Mais la conversation s’interrompit d’elle-même, probablement que certaines pensées en étaient responsables. Rien ne changea, si ce n’est que de l’idée de bizarrerie on passa à celle de la folie. Et que ce qui était jusque là toléré fut… compliqué. À commencer par les couronnes, Thérèse donna un coffret pour les ranger, pensant ainsi minimiser leur existence et surtout neutraliser ce qui poussait à leur fabrication. Enfin, le Fête-Dieu arriva et les préparatifs de sa grande pompe apportèrent une embellie pour tout le village et les campagnards.. C’était un beau dimanche de juin. Thérèse avait sacrifié ses roses. Patiemment, elle avait détaché tous leurs pétales et en avait rempli de grands sacs de toile pour confectionner ce tapis sur lequel marchait maintenant la procession. Elle et son mari étaient fondus dans la foule. Ils approchaient du dernier reposoir, cet autel provisoire magnifiquement recouvert de fleurs en branches où le prêtre allait exposer le saint sacrement à la prochaine halte, quand soudain: Odette apparut en chemise de nuit, pieds nus, les cheveux défaits, tenant Télo par une bride. Victoire portait une couronne. Elle se tenait parfaitement droite, semblait si menue sur le grand dos du cheval. Sa petite tête en arrière guettait une onde d’amusement dans cette marée d’yeux braqués sur elle. Sa mère embrassait Telo et vociférait dans un jargon incompréhensible. Que voulait-elle? Fallait-il voir dans cette arrivée, une mise en scène ? Et de quoi ? L’ensemble des fidèles rugit d’indignation, Télo se prit de lourdes taloches, et victoire fut descendue prestement et confiée à ses grands-parents totalement désappointés.

« Que voulais-tu ? » disait gentiment le vieux Julien à qui le prêtre avait confié le soin de contenir la malheureuse. Par sa douceur, le facteur l’avait convaincue de se laisser conduire à l’église. Là, ils s’étaient réfugiés dans la minuscule sacristie. Il avait fallu se mettre à l’abri de la situation et de ce qui en découlerait probablement : des prises de bec qui ne feraient que des blessures inutiles. « Mais enfin…. qu’est ce que tu voulais? » Répétait- il. Odette s’approcha de lui et articula la dernière phrase de toute sa vie. D’une voix claire et douce, elle dit, et croyez-moi, c’était très naturel : « Oh … juste m’ouvrir sur le ciel pour me retrouver un peu. » « Tu peux l’affirmer ? Le redire ? Tu le vois, toi aussi? »

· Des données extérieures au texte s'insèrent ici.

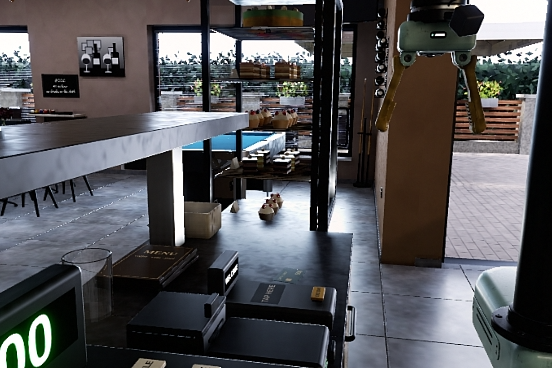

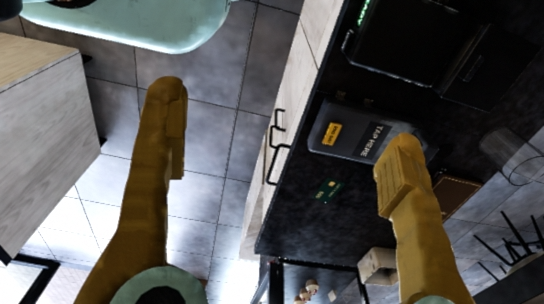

Demanda Julien qui voulait savoir de quel ciel elle parlait. Était-ce le religieux ou l’autre? Celui qu’il connaissait aussi? L’extatique, celui de l’émerveillement, celui qui donne sur le sentiment d’exister, celui qu’il espérait secrètement commun à tous les êtres? Mais il n’eut pas de réponse. Il sentit qu’elle ne pouvait plus. Il resta près d’elle dans le silence. Pour prolonger cette quête qu’il reconnaissait, il décida de ne jamais répéter ce qu’ Odette venait de dire et mieux encore: afin de rester au plus près de ce sentiment partagé, il se dit que, dès qu’il pourrait, il irait caresser l’encolure du brave Télo. Il lui tardait déjà.